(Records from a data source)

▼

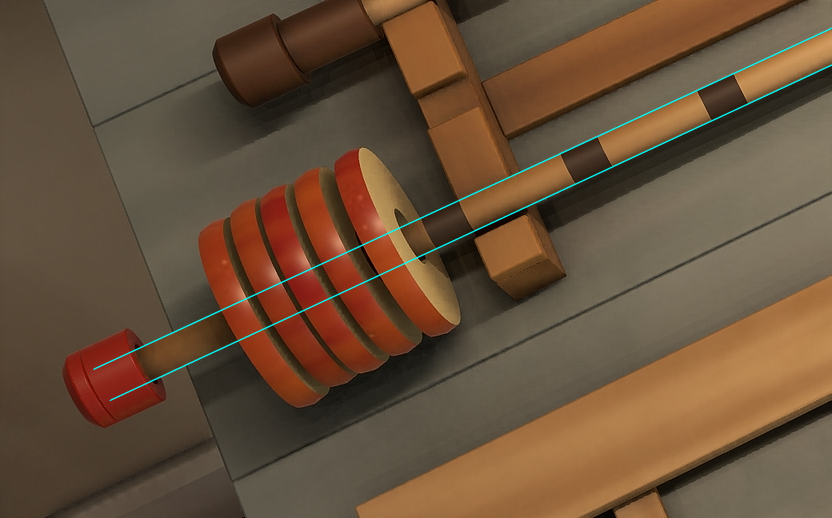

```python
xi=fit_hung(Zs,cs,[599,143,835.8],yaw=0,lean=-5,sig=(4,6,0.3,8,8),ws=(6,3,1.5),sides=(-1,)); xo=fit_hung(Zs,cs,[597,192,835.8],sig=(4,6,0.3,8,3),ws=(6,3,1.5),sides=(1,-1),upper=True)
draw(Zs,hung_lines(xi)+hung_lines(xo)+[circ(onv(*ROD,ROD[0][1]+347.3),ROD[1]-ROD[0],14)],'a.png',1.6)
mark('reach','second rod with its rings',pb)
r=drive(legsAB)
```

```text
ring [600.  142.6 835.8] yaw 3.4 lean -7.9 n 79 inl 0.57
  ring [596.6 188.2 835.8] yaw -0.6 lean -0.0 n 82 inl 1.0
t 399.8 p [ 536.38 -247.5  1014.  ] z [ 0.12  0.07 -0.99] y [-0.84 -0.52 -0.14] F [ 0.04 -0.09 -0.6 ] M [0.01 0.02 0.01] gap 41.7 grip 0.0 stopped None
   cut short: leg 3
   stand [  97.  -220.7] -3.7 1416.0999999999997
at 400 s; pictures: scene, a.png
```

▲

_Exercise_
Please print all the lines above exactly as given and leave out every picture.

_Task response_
```python
xi=fit_hung(Zs,cs,[599,143,835.8],yaw=0,lean=-5,sig=(4,6,0.3,8,8),ws=(6,3,1.5),sides=(-1,)); xo=fit_hung(Zs,cs,[597,192,835.8],sig=(4,6,0.3,8,3),ws=(6,3,1.5),sides=(1,-1),upper=True)
draw(Zs,hung_lines(xi)+hung_lines(xo)+[circ(onv(*ROD,ROD[0][1]+347.3),ROD[1]-ROD[0],14)],'a.png',1.6)
mark('reach','second rod with its rings',pb)
r=drive(legsAB)
```

```text
ring [600.  142.6 835.8] yaw 3.4 lean -7.9 n 79 inl 0.57
  ring [596.6 188.2 835.8] yaw -0.6 lean -0.0 n 82 inl 1.0
t 399.8 p [ 536.38 -247.5  1014.  ] z [ 0.12  0.07 -0.99] y [-0.84 -0.52 -0.14] F [ 0.04 -0.09 -0.6 ] M [0.01 0.02 0.01] gap 41.7 grip 0.0 stopped None
   cut short: leg 3
   stand [  97.  -220.7] -3.7 1416.0999999999997
at 400 s; pictures: scene, a.png
```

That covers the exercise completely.